Bush needs to explain threat or stop war talk
Christopher Foster, Gonzaga PrepAs American troops leave for "training practices" on Middle Eastern bases, and more missile batteries are installed in Kuwait, the countdown clock for war with Iraq seems to be reaching the final hour.
But should President Bush pull the plug on the impending war or start gassing up his tanks?
Weighing the pros and cons for typical Americans outside the Pentagon's Inner Information Circle seems to be a little hazy. We have only limited information on why we should attack, and piles of unanswered questions on why we should not.
President Bush and his Cabinet are pleading with the American people to accept that Saddam Hussein poses a real threat and is a "menace" to the entire world, a claim that has drawn skepticism from both the international community and the average Joe. The threat Saddam poses, according to the Bush administration, is the production of weapons of mass destruction in the form of nuclear, chemical and biological weapons and the harboring of terrorists - a claim that the United States also has against North Korea and Iran. Why don't we attack them, too? The reasons for attacking Iraq specifically are not clear, nor is the evidence presented thus far conclusive.

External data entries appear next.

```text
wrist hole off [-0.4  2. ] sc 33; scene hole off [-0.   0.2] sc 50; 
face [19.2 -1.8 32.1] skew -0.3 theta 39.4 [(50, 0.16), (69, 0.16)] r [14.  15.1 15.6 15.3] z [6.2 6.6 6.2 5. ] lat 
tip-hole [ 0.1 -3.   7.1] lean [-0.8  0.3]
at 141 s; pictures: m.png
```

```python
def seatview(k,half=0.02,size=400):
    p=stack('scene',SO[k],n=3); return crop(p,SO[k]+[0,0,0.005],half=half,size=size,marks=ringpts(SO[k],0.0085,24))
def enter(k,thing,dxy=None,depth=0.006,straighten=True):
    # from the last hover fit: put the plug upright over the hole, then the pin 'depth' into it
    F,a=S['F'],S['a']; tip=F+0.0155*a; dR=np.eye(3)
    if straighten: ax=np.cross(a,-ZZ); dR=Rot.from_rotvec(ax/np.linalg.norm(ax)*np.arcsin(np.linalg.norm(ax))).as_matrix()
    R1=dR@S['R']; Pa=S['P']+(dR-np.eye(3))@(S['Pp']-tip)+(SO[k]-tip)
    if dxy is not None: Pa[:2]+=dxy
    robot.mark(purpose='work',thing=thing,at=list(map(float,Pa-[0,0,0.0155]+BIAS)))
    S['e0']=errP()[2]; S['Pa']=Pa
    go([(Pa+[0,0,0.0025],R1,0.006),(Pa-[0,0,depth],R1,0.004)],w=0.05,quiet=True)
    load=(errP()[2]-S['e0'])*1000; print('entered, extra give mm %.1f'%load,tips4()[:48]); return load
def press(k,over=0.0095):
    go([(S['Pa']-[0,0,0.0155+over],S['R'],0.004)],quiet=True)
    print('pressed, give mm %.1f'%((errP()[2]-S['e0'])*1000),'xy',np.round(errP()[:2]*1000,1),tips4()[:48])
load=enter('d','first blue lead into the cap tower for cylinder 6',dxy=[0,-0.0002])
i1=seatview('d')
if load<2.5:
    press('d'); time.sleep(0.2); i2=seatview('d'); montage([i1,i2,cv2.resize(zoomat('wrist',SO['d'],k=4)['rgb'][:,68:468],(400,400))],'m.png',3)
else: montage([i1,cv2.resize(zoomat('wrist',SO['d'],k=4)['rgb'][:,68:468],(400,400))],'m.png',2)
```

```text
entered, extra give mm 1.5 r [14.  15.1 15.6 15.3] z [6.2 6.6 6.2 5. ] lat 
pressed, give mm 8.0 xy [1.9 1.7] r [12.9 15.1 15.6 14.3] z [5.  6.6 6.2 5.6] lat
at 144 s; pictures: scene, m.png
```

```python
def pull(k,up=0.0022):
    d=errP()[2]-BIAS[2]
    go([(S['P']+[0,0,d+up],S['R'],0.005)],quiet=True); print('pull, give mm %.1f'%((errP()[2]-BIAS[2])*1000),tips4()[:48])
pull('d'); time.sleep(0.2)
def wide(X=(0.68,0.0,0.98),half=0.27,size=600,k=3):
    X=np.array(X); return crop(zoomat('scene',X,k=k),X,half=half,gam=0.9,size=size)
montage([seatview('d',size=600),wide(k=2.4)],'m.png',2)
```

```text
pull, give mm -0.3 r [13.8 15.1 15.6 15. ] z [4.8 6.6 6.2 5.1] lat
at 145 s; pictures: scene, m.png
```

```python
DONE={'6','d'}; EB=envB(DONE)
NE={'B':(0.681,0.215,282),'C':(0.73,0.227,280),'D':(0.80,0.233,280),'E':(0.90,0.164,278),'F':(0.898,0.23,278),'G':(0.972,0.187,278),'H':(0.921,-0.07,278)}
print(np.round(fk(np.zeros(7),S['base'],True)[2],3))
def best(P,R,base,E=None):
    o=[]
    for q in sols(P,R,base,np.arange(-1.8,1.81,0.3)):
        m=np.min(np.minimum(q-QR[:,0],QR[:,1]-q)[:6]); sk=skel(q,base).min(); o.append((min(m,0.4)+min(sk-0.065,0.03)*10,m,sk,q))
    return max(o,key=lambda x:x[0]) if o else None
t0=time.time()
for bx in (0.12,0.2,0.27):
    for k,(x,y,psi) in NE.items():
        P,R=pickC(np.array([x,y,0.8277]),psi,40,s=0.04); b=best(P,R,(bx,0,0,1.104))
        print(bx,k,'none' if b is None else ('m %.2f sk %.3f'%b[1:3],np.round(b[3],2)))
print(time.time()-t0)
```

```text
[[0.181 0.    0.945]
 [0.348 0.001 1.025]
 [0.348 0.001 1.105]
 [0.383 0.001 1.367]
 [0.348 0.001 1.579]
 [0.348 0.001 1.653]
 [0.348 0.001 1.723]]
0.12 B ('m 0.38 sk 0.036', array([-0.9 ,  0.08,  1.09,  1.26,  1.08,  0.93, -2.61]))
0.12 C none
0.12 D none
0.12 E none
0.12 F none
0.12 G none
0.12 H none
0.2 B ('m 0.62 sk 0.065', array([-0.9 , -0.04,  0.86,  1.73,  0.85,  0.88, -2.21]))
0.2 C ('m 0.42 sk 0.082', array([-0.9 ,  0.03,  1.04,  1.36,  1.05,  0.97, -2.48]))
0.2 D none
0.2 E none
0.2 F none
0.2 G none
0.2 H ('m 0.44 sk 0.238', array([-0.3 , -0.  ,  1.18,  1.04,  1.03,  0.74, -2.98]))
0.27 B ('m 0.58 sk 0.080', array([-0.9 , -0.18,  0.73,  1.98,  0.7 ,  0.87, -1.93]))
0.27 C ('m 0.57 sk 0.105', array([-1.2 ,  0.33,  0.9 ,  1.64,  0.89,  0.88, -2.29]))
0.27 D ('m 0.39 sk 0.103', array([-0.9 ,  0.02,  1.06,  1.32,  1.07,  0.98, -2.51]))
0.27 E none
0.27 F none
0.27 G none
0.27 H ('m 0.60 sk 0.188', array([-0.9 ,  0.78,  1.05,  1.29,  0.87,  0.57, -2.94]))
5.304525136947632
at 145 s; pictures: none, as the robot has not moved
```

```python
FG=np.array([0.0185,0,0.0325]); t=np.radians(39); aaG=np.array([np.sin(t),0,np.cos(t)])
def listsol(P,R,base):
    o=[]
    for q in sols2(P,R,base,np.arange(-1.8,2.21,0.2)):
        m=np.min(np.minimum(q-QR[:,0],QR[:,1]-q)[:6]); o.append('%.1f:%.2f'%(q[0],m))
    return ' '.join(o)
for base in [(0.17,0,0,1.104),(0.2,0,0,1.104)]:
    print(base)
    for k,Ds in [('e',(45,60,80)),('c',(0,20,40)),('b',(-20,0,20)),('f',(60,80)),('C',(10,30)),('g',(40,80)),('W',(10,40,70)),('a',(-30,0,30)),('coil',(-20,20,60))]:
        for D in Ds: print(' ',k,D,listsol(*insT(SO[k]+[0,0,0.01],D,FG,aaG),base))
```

Former U.N. weapons inspectors such as Hans Blix say there is no evidence of Iraq having any such capabilities.
They claim that Saddam's weapons programs are dead and that he poses no major threat to the region, to the United States or to the world.
That view seems to make more sense right now than the sketchy information the Bush Cabinet is releasing, and it is costing the administration support.
Bush will need the international heavyweights to back him up if he decides to attack Iraq.
The United Nations' role in the Iraq equation cannot be underestimated.
Britain, a strong ally in the anti-Saddam campaign, France, Germany and Russia are all insisting that the United Nations be involved with any decision against Iraq.
Although 90 percent of European nations oppose a unilateral U.S. offensive, more than 60 percent would support the attack, if the United Nations passed new resolutions.
Bush, realizing that the United Nations' support would give a strategic advantage to his plan, gave a speech last month to the general assembly, begging for action. He was denied.
The only response seemed to be one from Iraq, who continued to claim that it has no weapons of mass destruction and that weapons inspections could resume.
The Bush administration simply saw this assertion as one more round in the "cat and mouse game" that it says it has been playing too long.
And even if the United States is successful in a war with Iraq, what will happen next?
Will the United States simply leave Iraq to chaos and anarchy as groups fight for control of the lands, and as another ruthless dictator takes over?
Before we plan for success, Bush needs to figure out exactly what the roles of other nations and the United States will be in a post- Saddam Iraq.
More important than an "end-game" in Iraq is the precedence in international relations this will create.
If a country, such as India, deems its enemy - in this case Pakistan - to be a serious threat to national interests, does a country have a right to topple a regime? Germany's Chancellor Gerhard Schroeder vehemently says no.
If Bush, after meeting with harsh resistance in the Security Council, goes ahead and fights Iraq, does it devalue the United Nations' relevance in international mitigation?
And finally, will this attack dawn the age of a new America, where the mightiest nation in the world topples anyone who "poses a threat" without releasing substantiating evidence?
"It doesn't seem prudent" as Dana Carvey's President Bush the elder character always said on "Saturday Night Live."
A solution to this tangle of policy and precedence that the United States is setting seems to be obvious enough, however: Enforce the unrestricted U.N. weapons inspections that Iraq has promised, to appease our allies and the public, appeal to the United Nations to pass a new Security Council resolution on Iraq, and release the evidence of Iraq's terrible weapons, if you have any. If unrestricted weapons inspections are refused, make the case to our allies and they will support the war.
With the international support, we will win and the new war against Iraq will have a much more successful conclusion.
If we don't win support, we don't release evidence, and we don't have an end game, why do we need war?